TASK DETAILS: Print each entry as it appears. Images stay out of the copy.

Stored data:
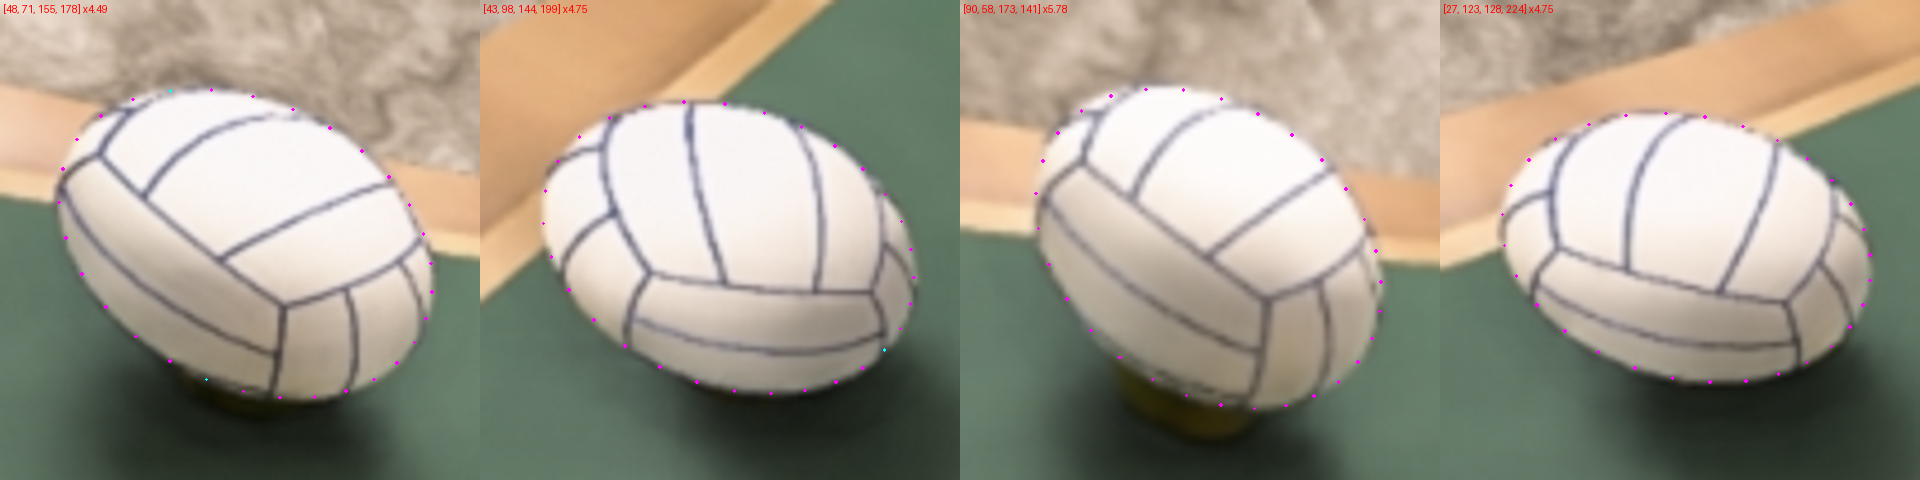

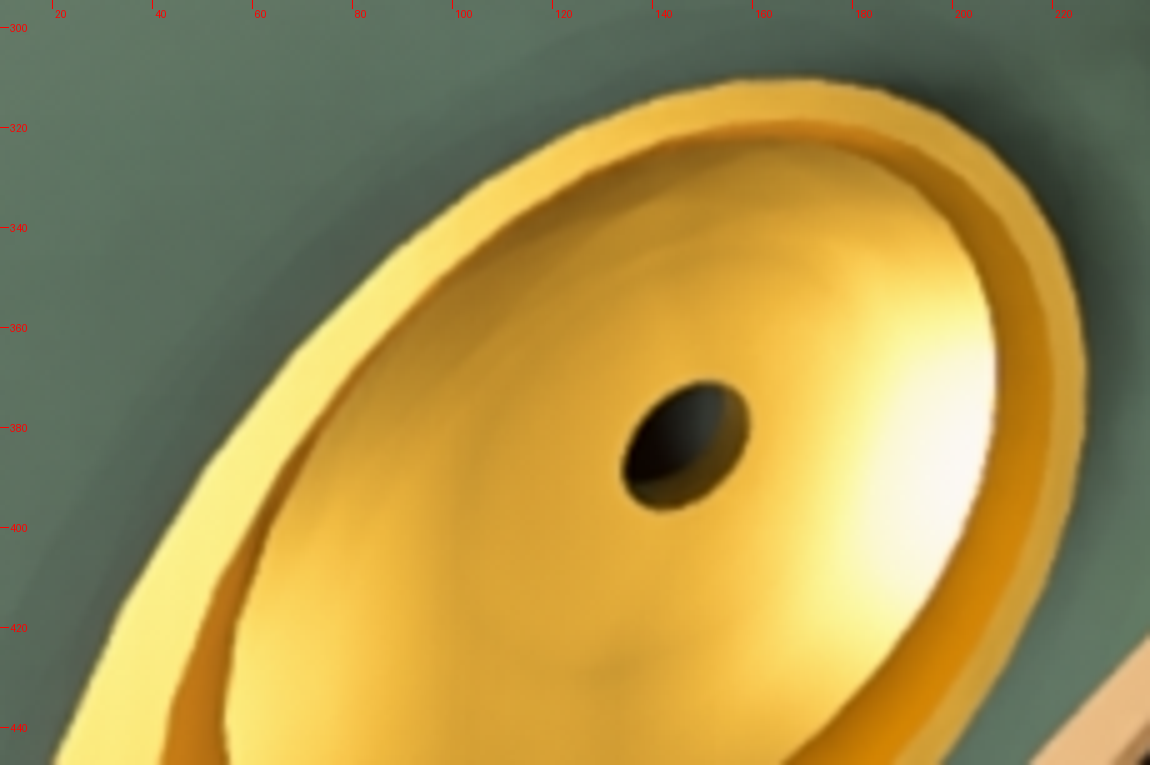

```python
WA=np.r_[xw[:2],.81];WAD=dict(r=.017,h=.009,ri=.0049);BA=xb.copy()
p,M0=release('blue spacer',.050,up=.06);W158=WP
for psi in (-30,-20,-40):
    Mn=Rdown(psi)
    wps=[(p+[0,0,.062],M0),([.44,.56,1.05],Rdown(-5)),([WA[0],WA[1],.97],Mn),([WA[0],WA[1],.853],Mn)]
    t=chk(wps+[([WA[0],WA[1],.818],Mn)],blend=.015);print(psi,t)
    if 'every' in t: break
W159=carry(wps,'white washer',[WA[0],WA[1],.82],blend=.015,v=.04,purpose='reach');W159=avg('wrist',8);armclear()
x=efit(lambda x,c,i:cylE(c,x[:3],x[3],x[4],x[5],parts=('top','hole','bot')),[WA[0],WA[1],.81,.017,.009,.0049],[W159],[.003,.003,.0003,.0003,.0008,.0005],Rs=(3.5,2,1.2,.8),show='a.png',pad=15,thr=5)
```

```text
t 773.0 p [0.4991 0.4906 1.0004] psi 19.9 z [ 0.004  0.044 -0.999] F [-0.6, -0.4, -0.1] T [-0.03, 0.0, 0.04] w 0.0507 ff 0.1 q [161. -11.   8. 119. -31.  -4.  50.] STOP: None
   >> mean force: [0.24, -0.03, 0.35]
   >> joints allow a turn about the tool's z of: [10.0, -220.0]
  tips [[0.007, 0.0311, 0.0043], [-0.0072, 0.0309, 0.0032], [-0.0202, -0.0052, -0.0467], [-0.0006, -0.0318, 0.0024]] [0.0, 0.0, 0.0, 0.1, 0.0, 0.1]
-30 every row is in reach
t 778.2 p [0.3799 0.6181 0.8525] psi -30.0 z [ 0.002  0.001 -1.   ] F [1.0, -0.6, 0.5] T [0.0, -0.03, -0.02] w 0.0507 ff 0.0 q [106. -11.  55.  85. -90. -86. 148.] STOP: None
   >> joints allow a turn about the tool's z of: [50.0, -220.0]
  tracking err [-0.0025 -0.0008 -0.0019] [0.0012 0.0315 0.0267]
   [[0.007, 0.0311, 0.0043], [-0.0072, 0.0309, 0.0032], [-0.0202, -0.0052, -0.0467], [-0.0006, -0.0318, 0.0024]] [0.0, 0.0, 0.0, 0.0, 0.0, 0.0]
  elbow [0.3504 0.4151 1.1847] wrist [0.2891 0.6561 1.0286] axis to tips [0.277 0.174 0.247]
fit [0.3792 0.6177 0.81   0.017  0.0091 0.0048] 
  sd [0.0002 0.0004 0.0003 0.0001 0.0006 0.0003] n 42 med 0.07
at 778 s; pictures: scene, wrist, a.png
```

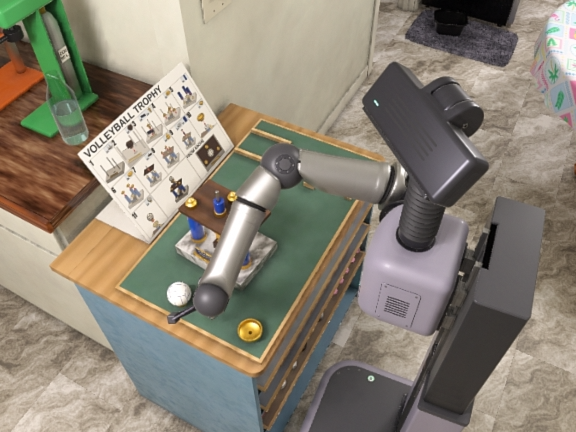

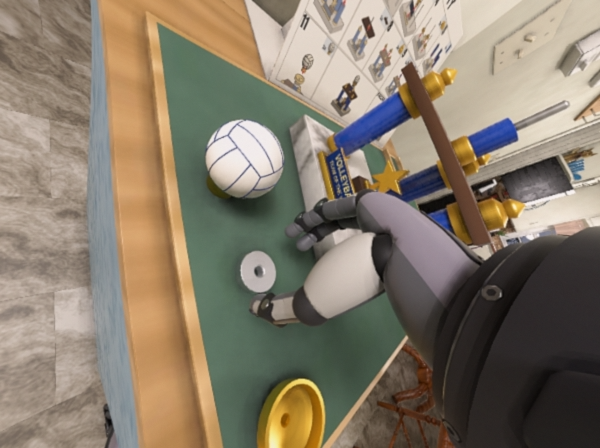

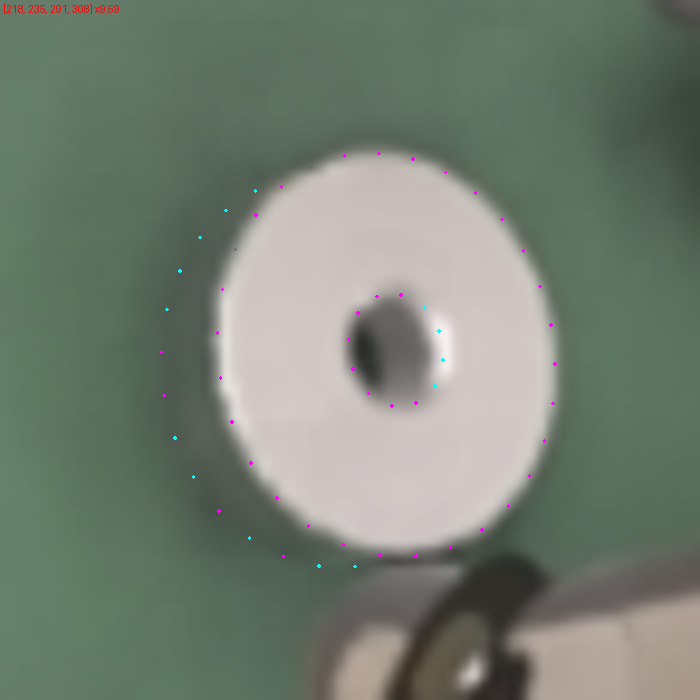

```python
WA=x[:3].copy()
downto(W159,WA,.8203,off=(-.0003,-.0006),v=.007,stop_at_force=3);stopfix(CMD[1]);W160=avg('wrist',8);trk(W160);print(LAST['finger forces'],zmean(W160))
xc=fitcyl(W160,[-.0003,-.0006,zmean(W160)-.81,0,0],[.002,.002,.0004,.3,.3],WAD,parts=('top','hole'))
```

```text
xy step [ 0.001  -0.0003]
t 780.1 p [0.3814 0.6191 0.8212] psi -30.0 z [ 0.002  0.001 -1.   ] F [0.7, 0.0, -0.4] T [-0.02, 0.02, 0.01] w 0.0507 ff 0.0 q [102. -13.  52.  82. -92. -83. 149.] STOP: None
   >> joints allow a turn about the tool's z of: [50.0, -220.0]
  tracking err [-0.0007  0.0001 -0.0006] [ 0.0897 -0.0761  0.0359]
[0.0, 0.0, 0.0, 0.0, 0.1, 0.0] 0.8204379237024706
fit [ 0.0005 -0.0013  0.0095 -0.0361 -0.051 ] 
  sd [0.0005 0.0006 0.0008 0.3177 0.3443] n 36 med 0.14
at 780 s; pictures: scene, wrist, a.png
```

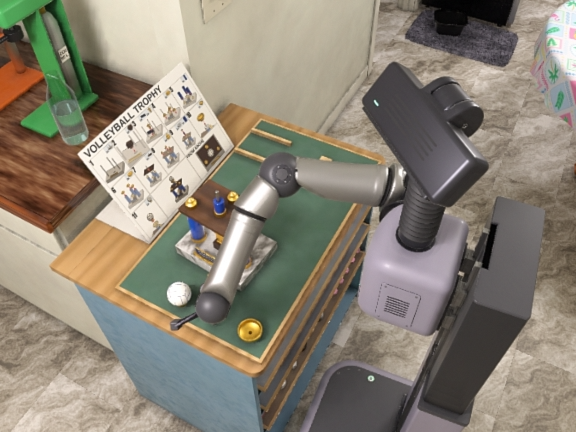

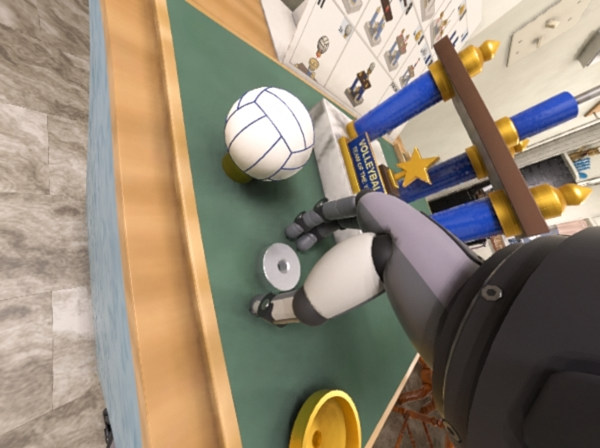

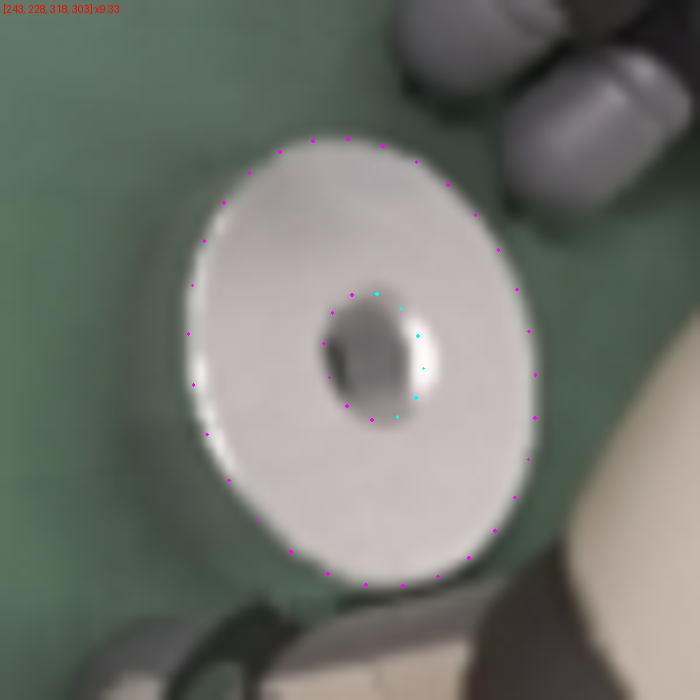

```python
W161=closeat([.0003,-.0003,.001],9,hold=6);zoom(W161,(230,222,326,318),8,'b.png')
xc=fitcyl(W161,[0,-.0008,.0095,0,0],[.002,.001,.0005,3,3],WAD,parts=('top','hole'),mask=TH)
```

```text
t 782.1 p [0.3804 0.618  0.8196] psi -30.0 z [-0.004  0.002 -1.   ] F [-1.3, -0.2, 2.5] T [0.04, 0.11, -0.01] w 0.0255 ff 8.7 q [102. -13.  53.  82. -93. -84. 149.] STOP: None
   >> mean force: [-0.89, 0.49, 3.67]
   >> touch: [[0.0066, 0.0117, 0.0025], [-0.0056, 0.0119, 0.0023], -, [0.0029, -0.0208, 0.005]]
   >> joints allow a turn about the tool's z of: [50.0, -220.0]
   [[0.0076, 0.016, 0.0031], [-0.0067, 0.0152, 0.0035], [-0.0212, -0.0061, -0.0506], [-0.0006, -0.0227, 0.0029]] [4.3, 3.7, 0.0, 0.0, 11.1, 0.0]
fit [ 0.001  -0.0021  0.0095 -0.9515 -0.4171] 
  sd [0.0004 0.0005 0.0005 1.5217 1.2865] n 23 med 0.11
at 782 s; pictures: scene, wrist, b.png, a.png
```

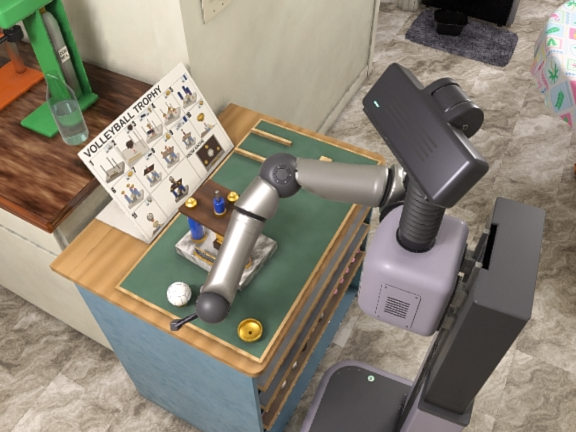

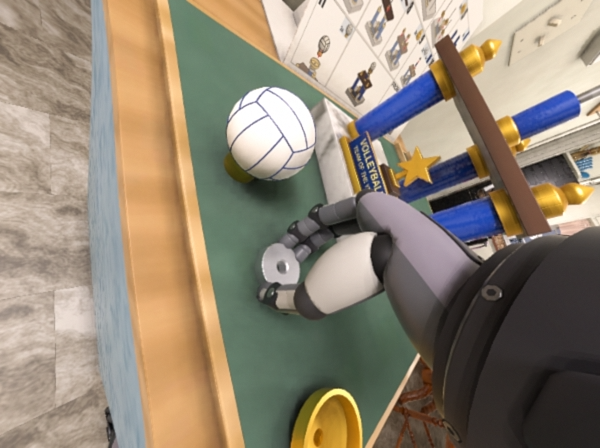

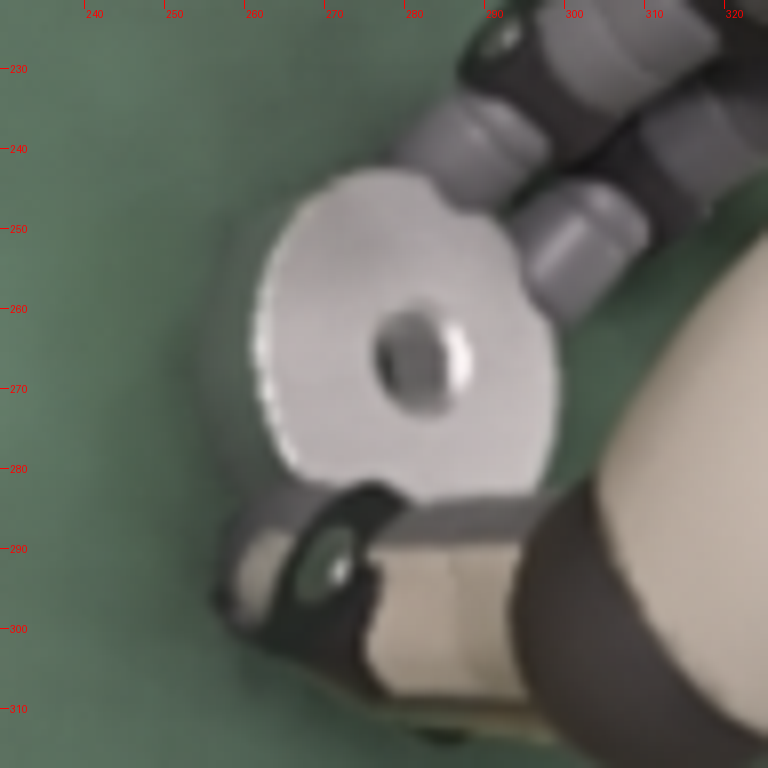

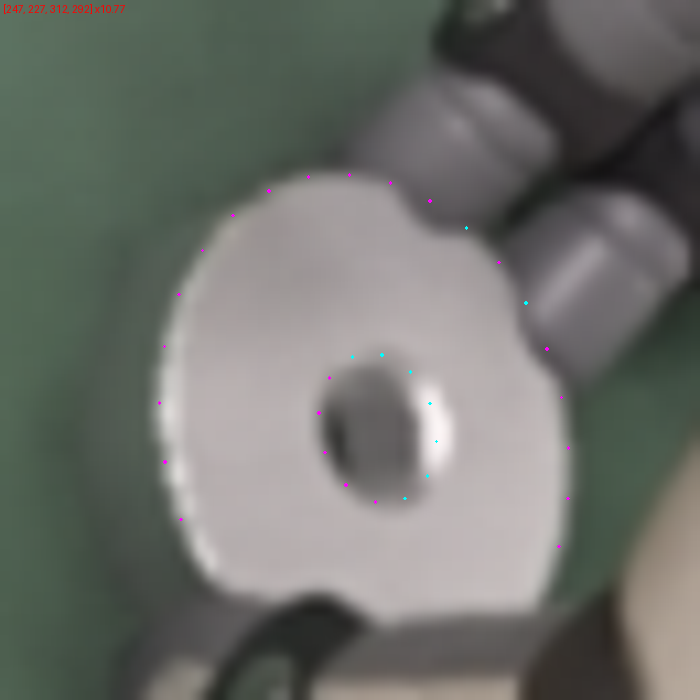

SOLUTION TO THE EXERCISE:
```python
WA=np.r_[xw[:2],.81];WAD=dict(r=.017,h=.009,ri=.0049);BA=xb.copy()
p,M0=release('blue spacer',.050,up=.06);W158=WP
for psi in (-30,-20,-40):
    Mn=Rdown(psi)
    wps=[(p+[0,0,.062],M0),([.44,.56,1.05],Rdown(-5)),([WA[0],WA[1],.97],Mn),([WA[0],WA[1],.853],Mn)]
    t=chk(wps+[([WA[0],WA[1],.818],Mn)],blend=.015);print(psi,t)
    if 'every' in t: break
W159=carry(wps,'white washer',[WA[0],WA[1],.82],blend=.015,v=.04,purpose='reach');W159=avg('wrist',8);armclear()
x=efit(lambda x,c,i:cylE(c,x[:3],x[3],x[4],x[5],parts=('top','hole','bot')),[WA[0],WA[1],.81,.017,.009,.0049],[W159],[.003,.003,.0003,.0003,.0008,.0005],Rs=(3.5,2,1.2,.8),show='a.png',pad=15,thr=5)
```

```text
t 773.0 p [0.4991 0.4906 1.0004] psi 19.9 z [ 0.004  0.044 -0.999] F [-0.6, -0.4, -0.1] T [-0.03, 0.0, 0.04] w 0.0507 ff 0.1 q [161. -11.   8. 119. -31.  -4.  50.] STOP: None
   >> mean force: [0.24, -0.03, 0.35]
   >> joints allow a turn about the tool's z of: [10.0, -220.0]
  tips [[0.007, 0.0311, 0.0043], [-0.0072, 0.0309, 0.0032], [-0.0202, -0.0052, -0.0467], [-0.0006, -0.0318, 0.0024]] [0.0, 0.0, 0.0, 0.1, 0.0, 0.1]
-30 every row is in reach
t 778.2 p [0.3799 0.6181 0.8525] psi -30.0 z [ 0.002  0.001 -1.   ] F [1.0, -0.6, 0.5] T [0.0, -0.03, -0.02] w 0.0507 ff 0.0 q [106. -11.  55.  85. -90. -86. 148.] STOP: None
   >> joints allow a turn about the tool's z of: [50.0, -220.0]
  tracking err [-0.0025 -0.0008 -0.0019] [0.0012 0.0315 0.0267]
   [[0.007, 0.0311, 0.0043], [-0.0072, 0.0309, 0.0032], [-0.0202, -0.0052, -0.0467], [-0.0006, -0.0318, 0.0024]] [0.0, 0.0, 0.0, 0.0, 0.0, 0.0]
  elbow [0.3504 0.4151 1.1847] wrist [0.2891 0.6561 1.0286] axis to tips [0.277 0.174 0.247]
fit [0.3792 0.6177 0.81   0.017  0.0091 0.0048] 
  sd [0.0002 0.0004 0.0003 0.0001 0.0006 0.0003] n 42 med 0.07
at 778 s; pictures: scene, wrist, a.png
```




```python
WA=x[:3].copy()
downto(W159,WA,.8203,off=(-.0003,-.0006),v=.007,stop_at_force=3);stopfix(CMD[1]);W160=avg('wrist',8);trk(W160);print(LAST['finger forces'],zmean(W160))
xc=fitcyl(W160,[-.0003,-.0006,zmean(W160)-.81,0,0],[.002,.002,.0004,.3,.3],WAD,parts=('top','hole'))
```

```text
xy step [ 0.001  -0.0003]
t 780.1 p [0.3814 0.6191 0.8212] psi -30.0 z [ 0.002  0.001 -1.   ] F [0.7, 0.0, -0.4] T [-0.02, 0.02, 0.01] w 0.0507 ff 0.0 q [102. -13.  52.  82. -92. -83. 149.] STOP: None
   >> joints allow a turn about the tool's z of: [50.0, -220.0]
  tracking err [-0.0007  0.0001 -0.0006] [ 0.0897 -0.0761  0.0359]
[0.0, 0.0, 0.0, 0.0, 0.1, 0.0] 0.8204379237024706
fit [ 0.0005 -0.0013  0.0095 -0.0361 -0.051 ] 
  sd [0.0005 0.0006 0.0008 0.3177 0.3443] n 36 med 0.14
at 780 s; pictures: scene, wrist, a.png
```




```python
W161=closeat([.0003,-.0003,.001],9,hold=6);zoom(W161,(230,222,326,318),8,'b.png')
xc=fitcyl(W161,[0,-.0008,.0095,0,0],[.002,.001,.0005,3,3],WAD,parts=('top','hole'),mask=TH)
```

```text
t 782.1 p [0.3804 0.618  0.8196] psi -30.0 z [-0.004  0.002 -1.   ] F [-1.3, -0.2, 2.5] T [0.04, 0.11, -0.01] w 0.0255 ff 8.7 q [102. -13.  53.  82. -93. -84. 149.] STOP: None
   >> mean force: [-0.89, 0.49, 3.67]
   >> touch: [[0.0066, 0.0117, 0.0025], [-0.0056, 0.0119, 0.0023], -, [0.0029, -0.0208, 0.005]]
   >> joints allow a turn about the tool's z of: [50.0, -220.0]
   [[0.0076, 0.016, 0.0031], [-0.0067, 0.0152, 0.0035], [-0.0212, -0.0061, -0.0506], [-0.0006, -0.0227, 0.0029]] [4.3, 3.7, 0.0, 0.0, 11.1, 0.0]
fit [ 0.001  -0.0021  0.0095 -0.9515 -0.4171] 
  sd [0.0004 0.0005 0.0005 1.5217 1.2865] n 23 med 0.11
at 782 s; pictures: scene, wrist, b.png, a.png
```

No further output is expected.